What works well: - Set a regular cadence (monthly or quarterly) to review and update product data. - Assign clear ownership. Someone needs to own product data hygiene. - Use versioning or backups. Save your last “good” import file in case you need to roll back.

What to ignore: - Overcomplicated syncing tools unless you have a huge catalog. For most teams, a well-managed spreadsheet and regular updates do the trick. - Manual updates for every little change. Batch them if you can.

Pro tip: Keep a change log.
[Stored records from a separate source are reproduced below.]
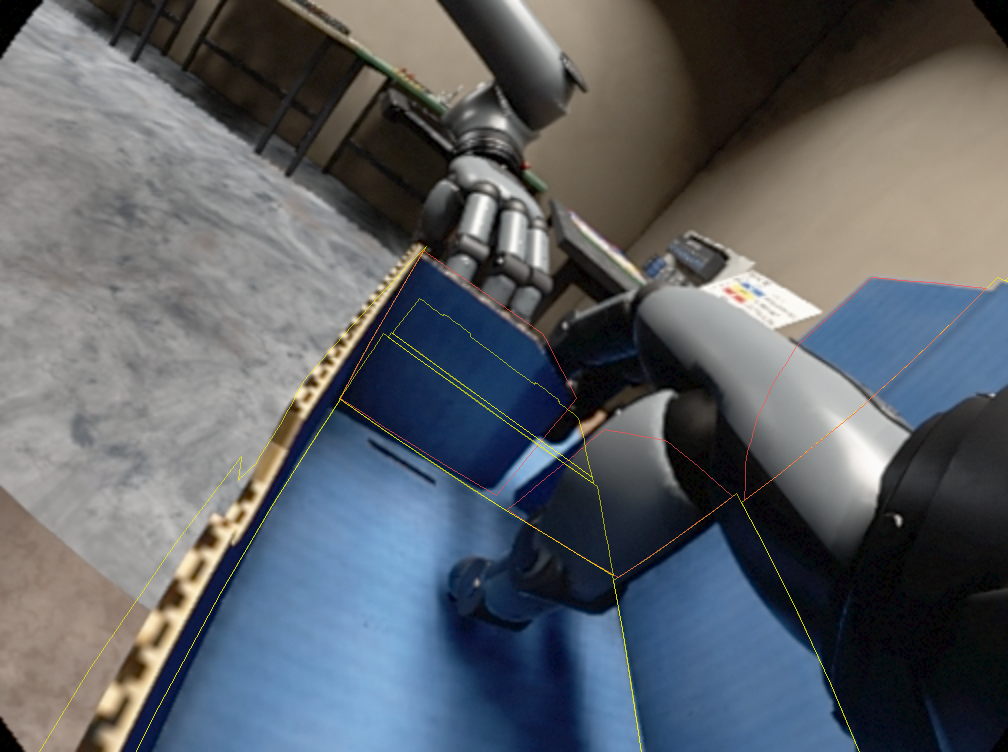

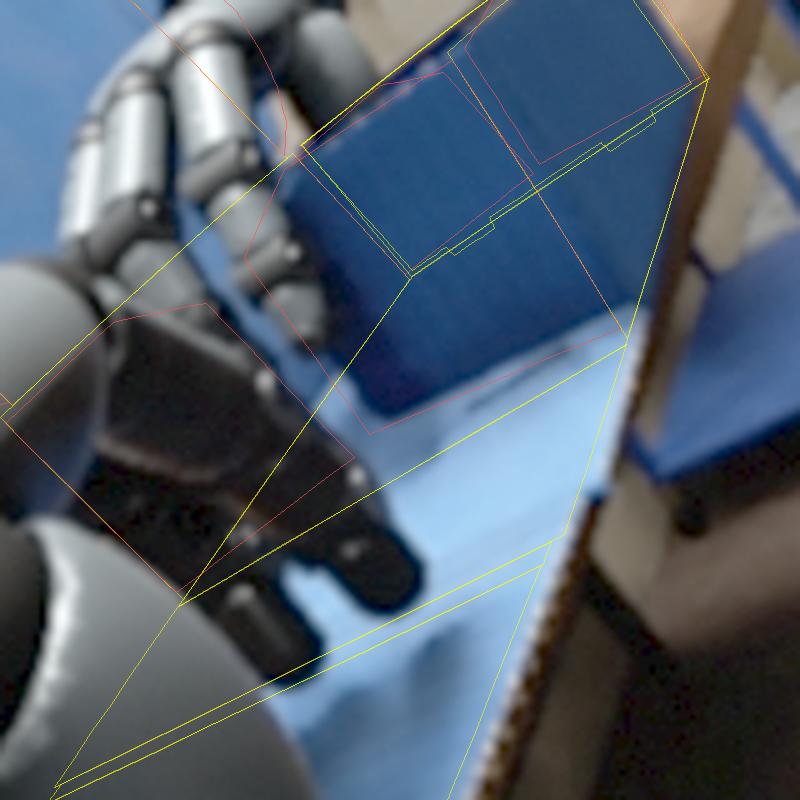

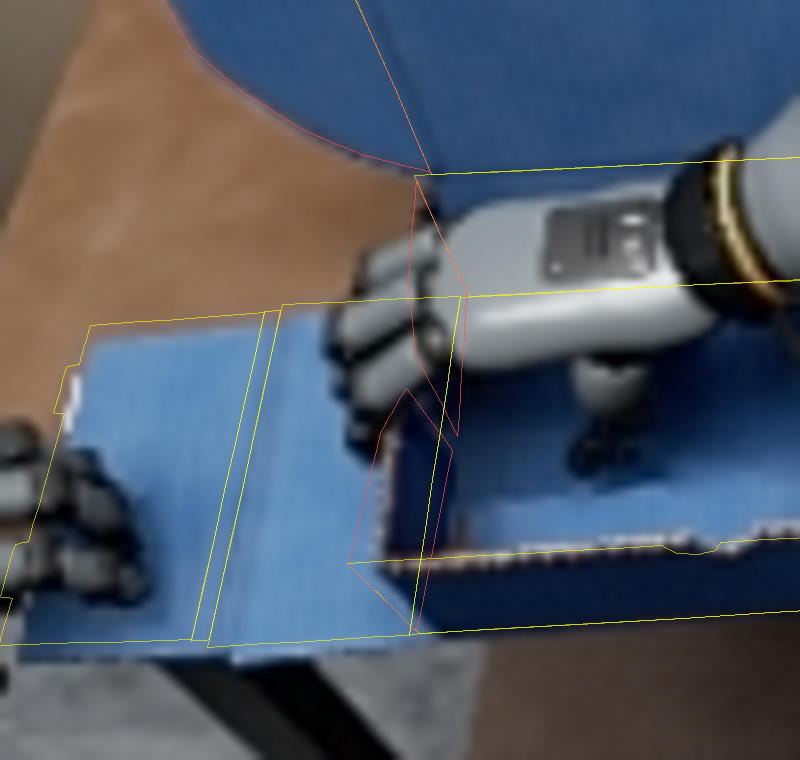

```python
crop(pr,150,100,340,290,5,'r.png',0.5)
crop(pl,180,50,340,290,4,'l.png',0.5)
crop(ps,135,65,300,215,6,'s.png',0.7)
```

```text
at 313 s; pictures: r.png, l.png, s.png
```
Even a simple Google Doc noting what you changed and when can save you hours of detective work later.


Step 6: Integrate with the Rest of Your GTM Stack

Leveragepoint is just one part of your GTM puzzle. If your product data doesn’t match what’s in your CRM, quoting tool, or website, you’ll confuse everyone.
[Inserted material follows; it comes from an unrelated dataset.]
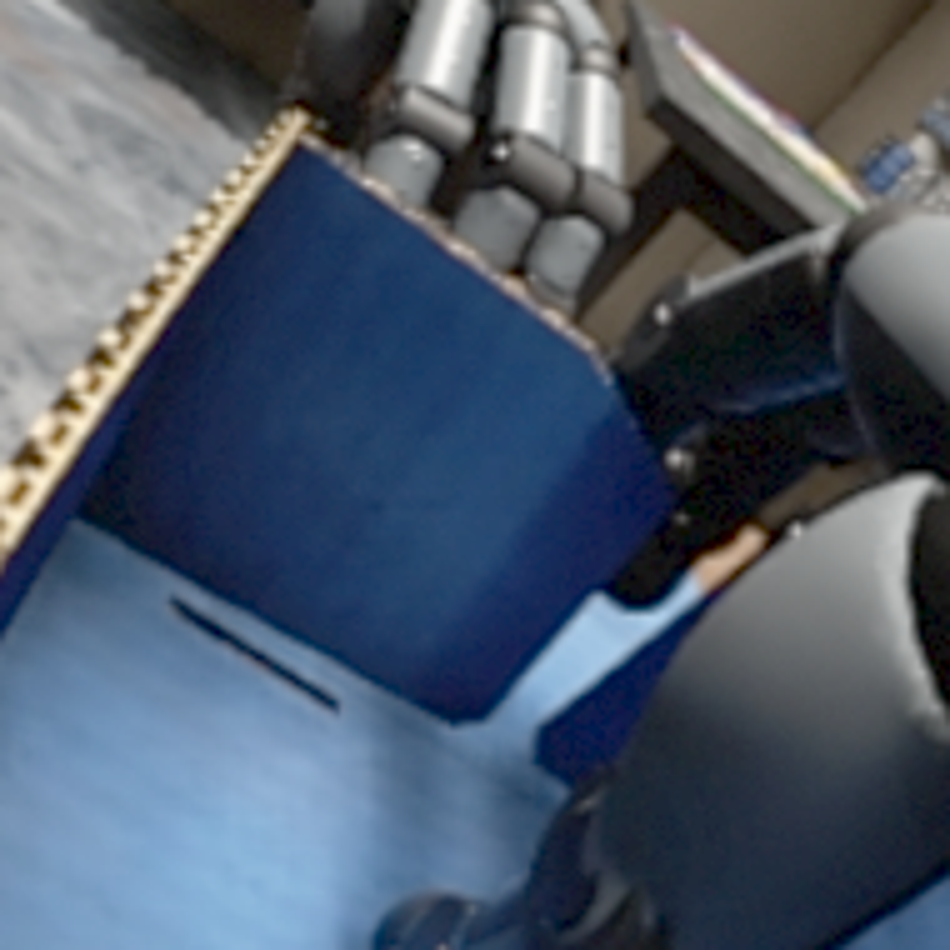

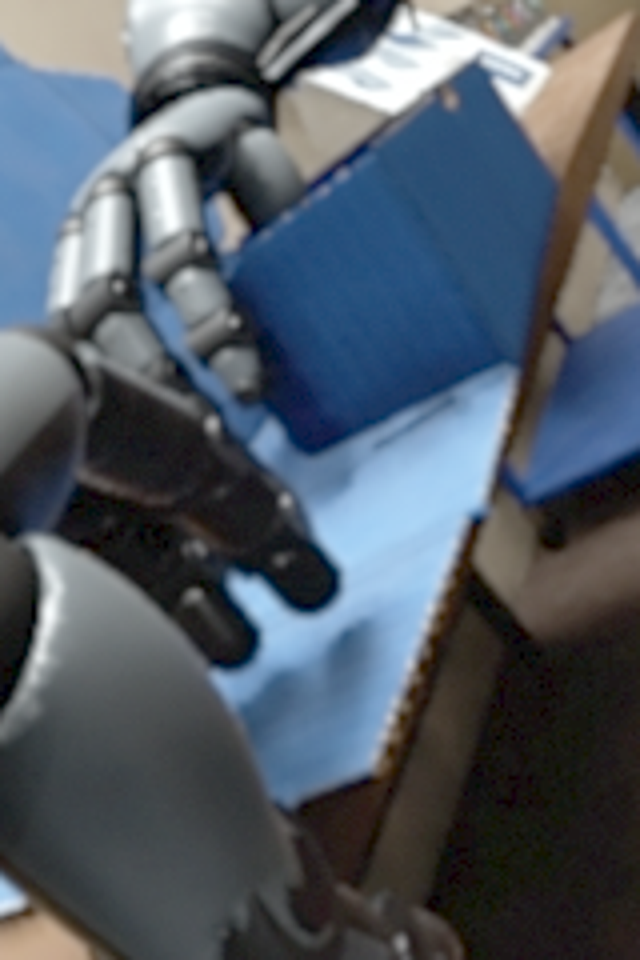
How to keep things in sync: - Align on one “source of truth” for product data. Usually, this is your ERP or PIM. - Use exports/imports to keep systems aligned, or explore APIs if you’re comfortable with tech. - Double-check that naming, pricing, and status are consistent across systems.

What not to worry about: - Perfect real-time sync. Unless your catalog changes hourly, daily or weekly updates are plenty for most teams. - Fancy middleware unless you’re dealing with huge volume or complex integrations.


Step 7: Train Your Team (and Yourself)

No system works if only one person knows how it operates. Make sure the basics are clear for everyone who touches product data.

What actually helps: - Quick walkthroughs of how to add, update, or search products in Leveragepoint - A cheat sheet of required fields and formats - Clear rules for who can make changes, and how to request updates

What doesn’t: - Endless documentation that nobody reads - Assuming everyone will “figure it out”—they won’t


What’s Worth Your Time (and What Isn’t)

Focus on: - Clean, consistent source data - Simple, regular import process - Quick spot-checks and clear ownership

Don’t get bogged down by: - Overengineering your process - Chasing edge cases unless they’re real problems - Trying to automate everything out of the gate


Keep It Simple—Iterate as You Go

Managing product data in Leveragepoint isn’t rocket science, but it’s easy to overcomplicate. Start with clean data, set up a simple import process, and build a habit of regular check-ins. As you scale, you can get fancier, but don’t let the perfect be the enemy of good. Make it easy for your team to keep things up to date, and you’ll avoid most of the pain that comes with messy GTM data.